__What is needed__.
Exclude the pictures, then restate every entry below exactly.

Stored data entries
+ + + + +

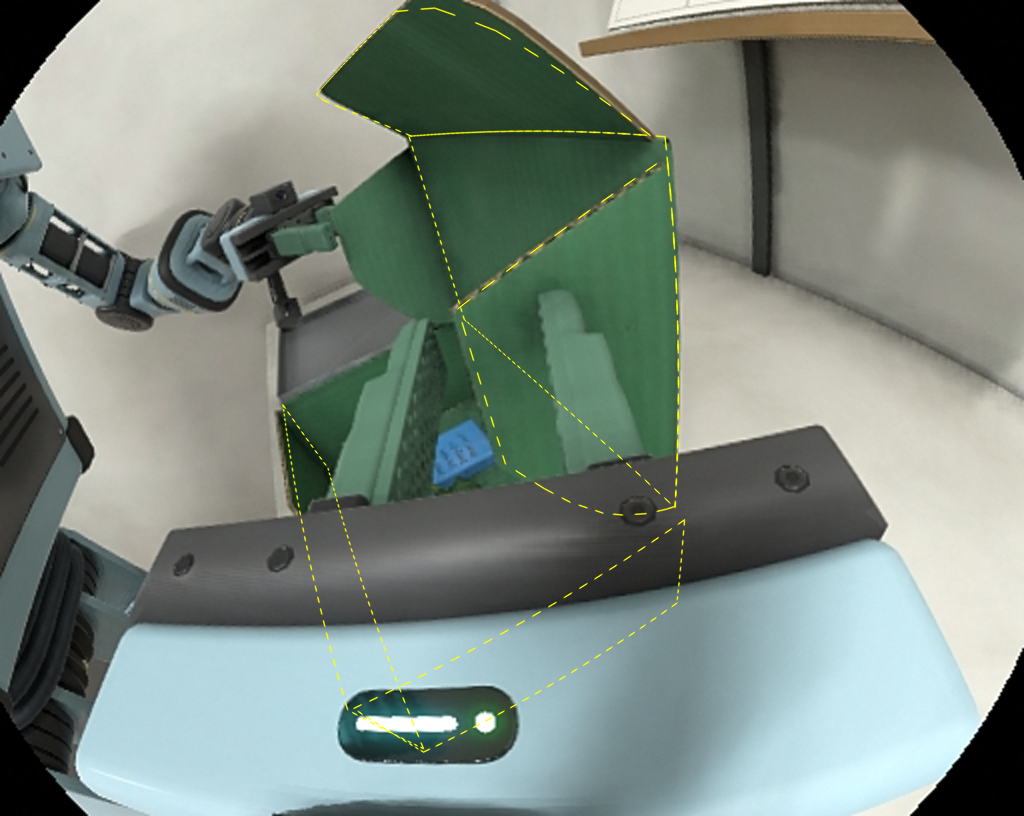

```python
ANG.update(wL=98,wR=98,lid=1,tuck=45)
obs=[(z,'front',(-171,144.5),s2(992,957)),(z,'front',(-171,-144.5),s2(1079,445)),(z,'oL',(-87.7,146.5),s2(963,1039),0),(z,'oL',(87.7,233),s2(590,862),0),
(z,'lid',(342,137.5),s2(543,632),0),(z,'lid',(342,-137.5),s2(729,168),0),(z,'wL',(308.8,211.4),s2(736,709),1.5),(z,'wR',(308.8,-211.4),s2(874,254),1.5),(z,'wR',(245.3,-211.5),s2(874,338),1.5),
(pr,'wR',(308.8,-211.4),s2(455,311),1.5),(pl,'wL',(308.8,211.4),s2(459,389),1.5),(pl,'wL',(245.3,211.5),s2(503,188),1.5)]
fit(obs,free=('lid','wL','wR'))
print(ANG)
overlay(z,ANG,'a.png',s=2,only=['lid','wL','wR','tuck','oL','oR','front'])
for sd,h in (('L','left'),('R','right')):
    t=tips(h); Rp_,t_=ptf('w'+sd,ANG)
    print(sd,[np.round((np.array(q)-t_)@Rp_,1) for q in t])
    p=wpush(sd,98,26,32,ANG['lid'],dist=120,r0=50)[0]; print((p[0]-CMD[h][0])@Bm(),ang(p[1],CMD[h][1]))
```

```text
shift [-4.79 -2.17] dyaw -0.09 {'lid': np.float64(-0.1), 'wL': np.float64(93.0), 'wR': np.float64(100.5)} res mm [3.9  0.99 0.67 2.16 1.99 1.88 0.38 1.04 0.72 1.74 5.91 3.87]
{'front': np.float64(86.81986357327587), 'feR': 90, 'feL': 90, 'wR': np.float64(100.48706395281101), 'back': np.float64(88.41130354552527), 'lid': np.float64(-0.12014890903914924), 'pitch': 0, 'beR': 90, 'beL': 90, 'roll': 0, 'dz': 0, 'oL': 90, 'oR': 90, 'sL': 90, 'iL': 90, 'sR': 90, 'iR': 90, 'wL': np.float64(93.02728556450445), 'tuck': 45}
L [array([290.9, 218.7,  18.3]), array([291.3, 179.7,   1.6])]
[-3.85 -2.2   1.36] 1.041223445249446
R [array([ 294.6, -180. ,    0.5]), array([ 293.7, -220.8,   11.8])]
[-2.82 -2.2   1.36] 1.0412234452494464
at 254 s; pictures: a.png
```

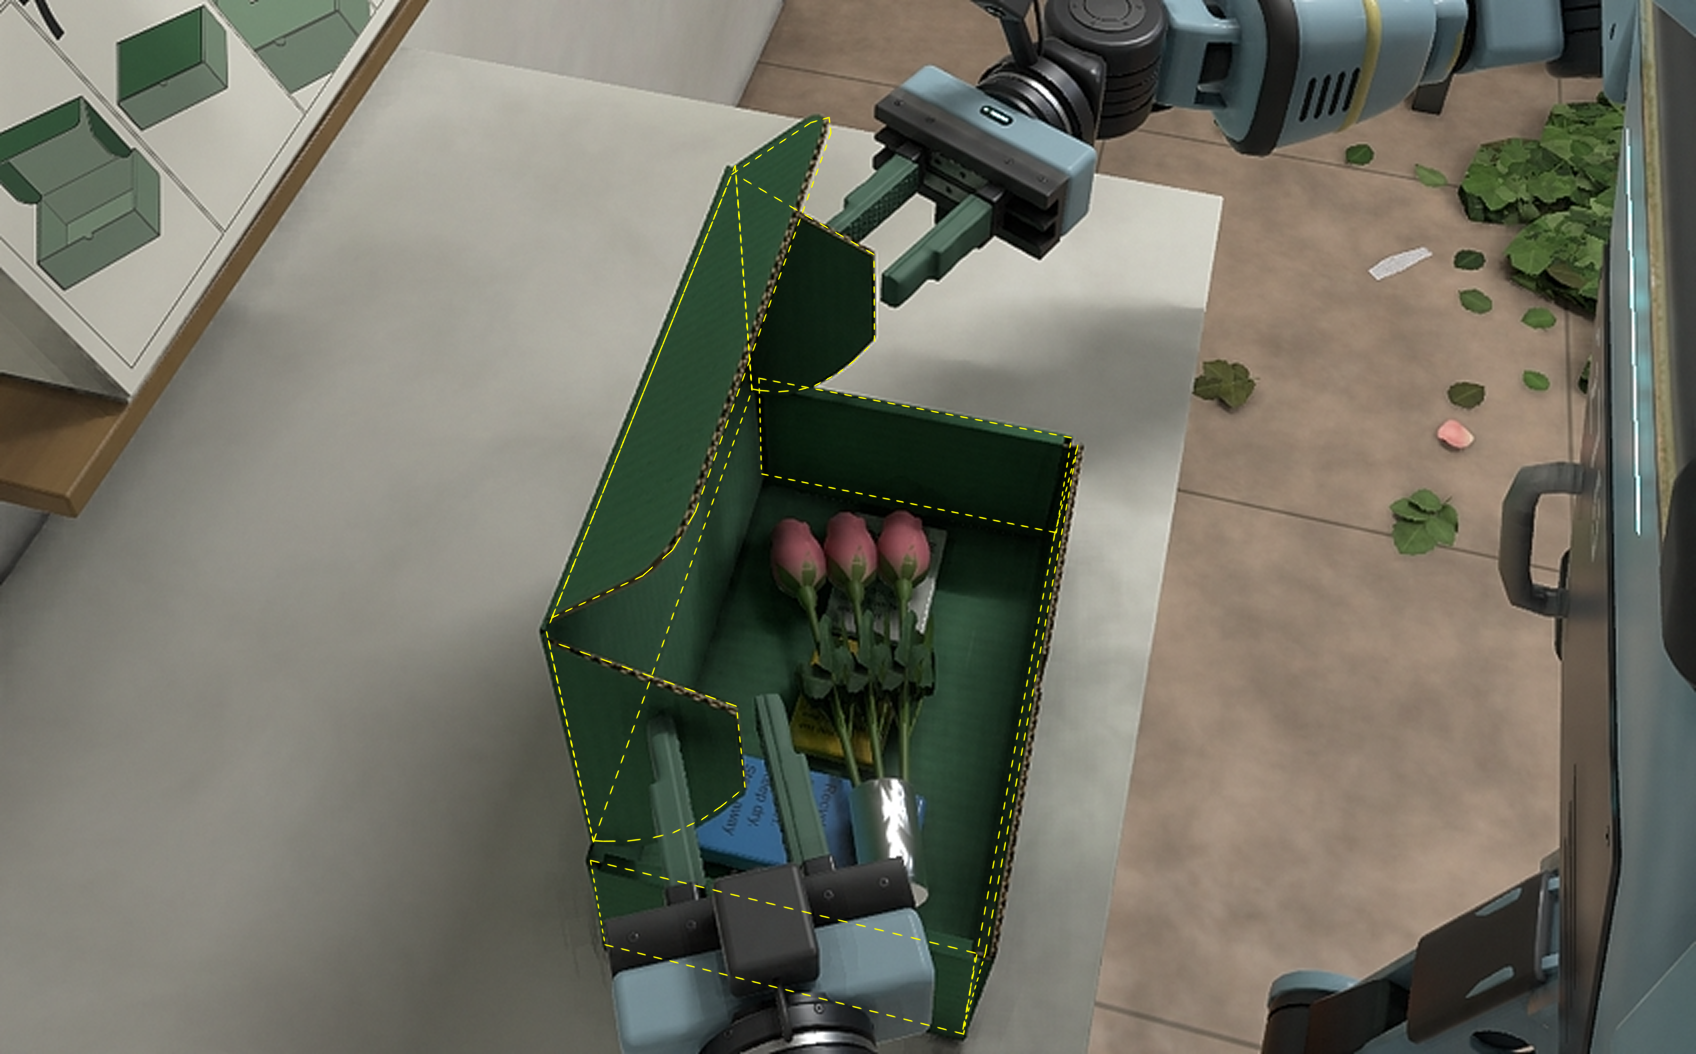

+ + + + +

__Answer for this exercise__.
```python
ANG.update(wL=98,wR=98,lid=1,tuck=45)
obs=[(z,'front',(-171,144.5),s2(992,957)),(z,'front',(-171,-144.5),s2(1079,445)),(z,'oL',(-87.7,146.5),s2(963,1039),0),(z,'oL',(87.7,233),s2(590,862),0),
(z,'lid',(342,137.5),s2(543,632),0),(z,'lid',(342,-137.5),s2(729,168),0),(z,'wL',(308.8,211.4),s2(736,709),1.5),(z,'wR',(308.8,-211.4),s2(874,254),1.5),(z,'wR',(245.3,-211.5),s2(874,338),1.5),
(pr,'wR',(308.8,-211.4),s2(455,311),1.5),(pl,'wL',(308.8,211.4),s2(459,389),1.5),(pl,'wL',(245.3,211.5),s2(503,188),1.5)]
fit(obs,free=('lid','wL','wR'))
print(ANG)
overlay(z,ANG,'a.png',s=2,only=['lid','wL','wR','tuck','oL','oR','front'])
for sd,h in (('L','left'),('R','right')):
    t=tips(h); Rp_,t_=ptf('w'+sd,ANG)
    print(sd,[np.round((np.array(q)-t_)@Rp_,1) for q in t])
    p=wpush(sd,98,26,32,ANG['lid'],dist=120,r0=50)[0]; print((p[0]-CMD[h][0])@Bm(),ang(p[1],CMD[h][1]))
```

```text
shift [-4.79 -2.17] dyaw -0.09 {'lid': np.float64(-0.1), 'wL': np.float64(93.0), 'wR': np.float64(100.5)} res mm [3.9  0.99 0.67 2.16 1.99 1.88 0.38 1.04 0.72 1.74 5.91 3.87]
{'front': np.float64(86.81986357327587), 'feR': 90, 'feL': 90, 'wR': np.float64(100.48706395281101), 'back': np.float64(88.41130354552527), 'lid': np.float64(-0.12014890903914924), 'pitch': 0, 'beR': 90, 'beL': 90, 'roll': 0, 'dz': 0, 'oL': 90, 'oR': 90, 'sL': 90, 'iL': 90, 'sR': 90, 'iR': 90, 'wL': np.float64(93.02728556450445), 'tuck': 45}
L [array([290.9, 218.7,  18.3]), array([291.3, 179.7,   1.6])]
[-3.85 -2.2   1.36] 1.041223445249446
R [array([ 294.6, -180. ,    0.5]), array([ 293.7, -220.8,   11.8])]
[-2.82 -2.2   1.36] 1.0412234452494464
at 254 s; pictures: a.png
```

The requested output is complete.